Propensity score methods are widely used to estimate treatment or exposure effects in observational studies. In studies with binary response the effect can be described as an odds ratio, and the Mantel–Haenszel estimator is traditionally used for stratified data. Although propensity score methods are designed for marginal treatment effects, it has been shown that the Mantel–Haenszel estimator stratified for propensity score is a questionable estimator for the marginal odds ratio, which describes the change in odds of response if everybody versus nobody were treated.

We studied recently proposed alternative estimators for the marginal odds ratio, one stratified for propensity score, the other derived from logistic regression. Additionally, we adapted the methodology of the logistic regression based estimator for the derivation of a marginal odds ratio estimator to covariate adjustment by the propensity score. We also derived corresponding variance estimators using the Delta-method.

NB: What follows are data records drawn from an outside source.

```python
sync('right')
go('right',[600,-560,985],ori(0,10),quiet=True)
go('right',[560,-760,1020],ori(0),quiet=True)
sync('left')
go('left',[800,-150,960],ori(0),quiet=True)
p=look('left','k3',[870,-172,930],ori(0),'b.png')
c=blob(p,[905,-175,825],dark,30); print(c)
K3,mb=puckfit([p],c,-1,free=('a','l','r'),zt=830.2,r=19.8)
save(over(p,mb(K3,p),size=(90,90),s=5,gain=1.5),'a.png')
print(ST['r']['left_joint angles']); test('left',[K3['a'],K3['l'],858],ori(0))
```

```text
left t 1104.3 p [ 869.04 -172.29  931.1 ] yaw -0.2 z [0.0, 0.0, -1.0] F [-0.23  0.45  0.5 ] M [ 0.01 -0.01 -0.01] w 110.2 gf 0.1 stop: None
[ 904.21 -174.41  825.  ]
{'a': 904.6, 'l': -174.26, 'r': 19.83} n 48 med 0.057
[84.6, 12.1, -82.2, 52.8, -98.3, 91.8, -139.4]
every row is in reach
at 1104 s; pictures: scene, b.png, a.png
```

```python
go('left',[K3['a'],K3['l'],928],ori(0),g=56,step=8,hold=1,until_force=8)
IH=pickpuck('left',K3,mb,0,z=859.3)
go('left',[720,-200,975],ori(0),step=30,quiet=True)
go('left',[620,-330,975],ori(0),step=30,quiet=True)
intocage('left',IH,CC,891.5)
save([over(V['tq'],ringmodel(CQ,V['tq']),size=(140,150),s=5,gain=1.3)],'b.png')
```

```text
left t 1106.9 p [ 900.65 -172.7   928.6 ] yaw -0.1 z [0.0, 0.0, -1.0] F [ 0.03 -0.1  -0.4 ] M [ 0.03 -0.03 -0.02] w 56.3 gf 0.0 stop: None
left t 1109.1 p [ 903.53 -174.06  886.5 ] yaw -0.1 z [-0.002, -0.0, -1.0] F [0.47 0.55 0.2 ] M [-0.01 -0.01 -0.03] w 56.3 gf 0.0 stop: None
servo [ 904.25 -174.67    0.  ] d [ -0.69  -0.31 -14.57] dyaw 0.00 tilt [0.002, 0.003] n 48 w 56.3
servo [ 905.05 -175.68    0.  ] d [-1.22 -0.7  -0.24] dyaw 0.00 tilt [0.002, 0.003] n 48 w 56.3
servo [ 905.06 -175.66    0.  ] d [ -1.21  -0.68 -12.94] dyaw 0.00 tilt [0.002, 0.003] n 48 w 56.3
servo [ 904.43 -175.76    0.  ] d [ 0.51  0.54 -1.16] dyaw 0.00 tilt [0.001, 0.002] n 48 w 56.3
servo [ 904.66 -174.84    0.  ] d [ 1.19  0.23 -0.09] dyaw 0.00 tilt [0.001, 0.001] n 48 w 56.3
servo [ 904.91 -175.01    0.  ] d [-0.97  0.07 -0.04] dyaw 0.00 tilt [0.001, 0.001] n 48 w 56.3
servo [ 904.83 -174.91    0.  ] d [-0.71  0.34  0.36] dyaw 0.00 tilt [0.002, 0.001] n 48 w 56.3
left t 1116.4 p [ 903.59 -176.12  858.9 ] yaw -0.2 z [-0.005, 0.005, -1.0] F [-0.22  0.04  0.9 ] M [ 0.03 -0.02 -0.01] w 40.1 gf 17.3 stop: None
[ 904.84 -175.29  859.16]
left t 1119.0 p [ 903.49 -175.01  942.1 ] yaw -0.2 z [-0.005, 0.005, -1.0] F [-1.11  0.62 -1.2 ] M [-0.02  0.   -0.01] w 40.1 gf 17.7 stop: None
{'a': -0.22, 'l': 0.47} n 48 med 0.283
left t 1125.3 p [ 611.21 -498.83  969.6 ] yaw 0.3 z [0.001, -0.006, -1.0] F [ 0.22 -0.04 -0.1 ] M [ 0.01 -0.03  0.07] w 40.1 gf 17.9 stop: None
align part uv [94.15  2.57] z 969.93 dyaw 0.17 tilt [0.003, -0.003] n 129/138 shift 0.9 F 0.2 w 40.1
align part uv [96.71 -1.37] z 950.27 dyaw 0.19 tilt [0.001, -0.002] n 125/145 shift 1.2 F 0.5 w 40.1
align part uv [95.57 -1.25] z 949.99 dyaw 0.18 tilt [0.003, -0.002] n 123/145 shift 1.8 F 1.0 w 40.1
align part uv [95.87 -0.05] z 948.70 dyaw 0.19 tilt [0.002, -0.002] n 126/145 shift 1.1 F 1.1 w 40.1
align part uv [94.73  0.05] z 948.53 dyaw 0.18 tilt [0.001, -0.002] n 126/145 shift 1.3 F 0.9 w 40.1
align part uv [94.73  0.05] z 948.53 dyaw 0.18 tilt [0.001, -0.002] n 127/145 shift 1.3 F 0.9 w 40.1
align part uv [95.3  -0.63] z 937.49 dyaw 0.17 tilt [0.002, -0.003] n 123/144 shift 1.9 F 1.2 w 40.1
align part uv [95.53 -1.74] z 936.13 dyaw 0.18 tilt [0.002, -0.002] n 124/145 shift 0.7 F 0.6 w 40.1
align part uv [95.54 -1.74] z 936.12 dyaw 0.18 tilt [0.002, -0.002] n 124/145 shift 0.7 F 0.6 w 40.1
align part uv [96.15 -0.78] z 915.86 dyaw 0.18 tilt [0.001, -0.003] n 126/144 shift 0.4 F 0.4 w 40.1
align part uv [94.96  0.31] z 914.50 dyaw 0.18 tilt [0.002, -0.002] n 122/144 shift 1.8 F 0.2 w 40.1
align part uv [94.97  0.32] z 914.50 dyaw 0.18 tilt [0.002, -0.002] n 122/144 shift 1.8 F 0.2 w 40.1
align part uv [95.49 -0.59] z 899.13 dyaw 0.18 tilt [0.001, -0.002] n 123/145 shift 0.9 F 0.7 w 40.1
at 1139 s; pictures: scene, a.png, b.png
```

The estimators were illustrated and compared to the inverse probability weighted estimator and the stratified Mantel–Haenszel estimator in a study dealing with respiratory tract infections in children in Germany. Furthermore, simulation studies that were carried out to investigate relative bias, variance and coverage probability showed reasonable performance of marginal odds ratio estimators if response rates or regression based approaches were used. Their variances were accurately estimated. In contrast, the stratified Mantel–Haenszel estimator was substantially biased in some situations due to problems of non-collapsibility and thus it is generally inappropriate for a reliable estimation of the marginal odds ratio. Copyright © 2010 John Wiley & Sons, Ltd.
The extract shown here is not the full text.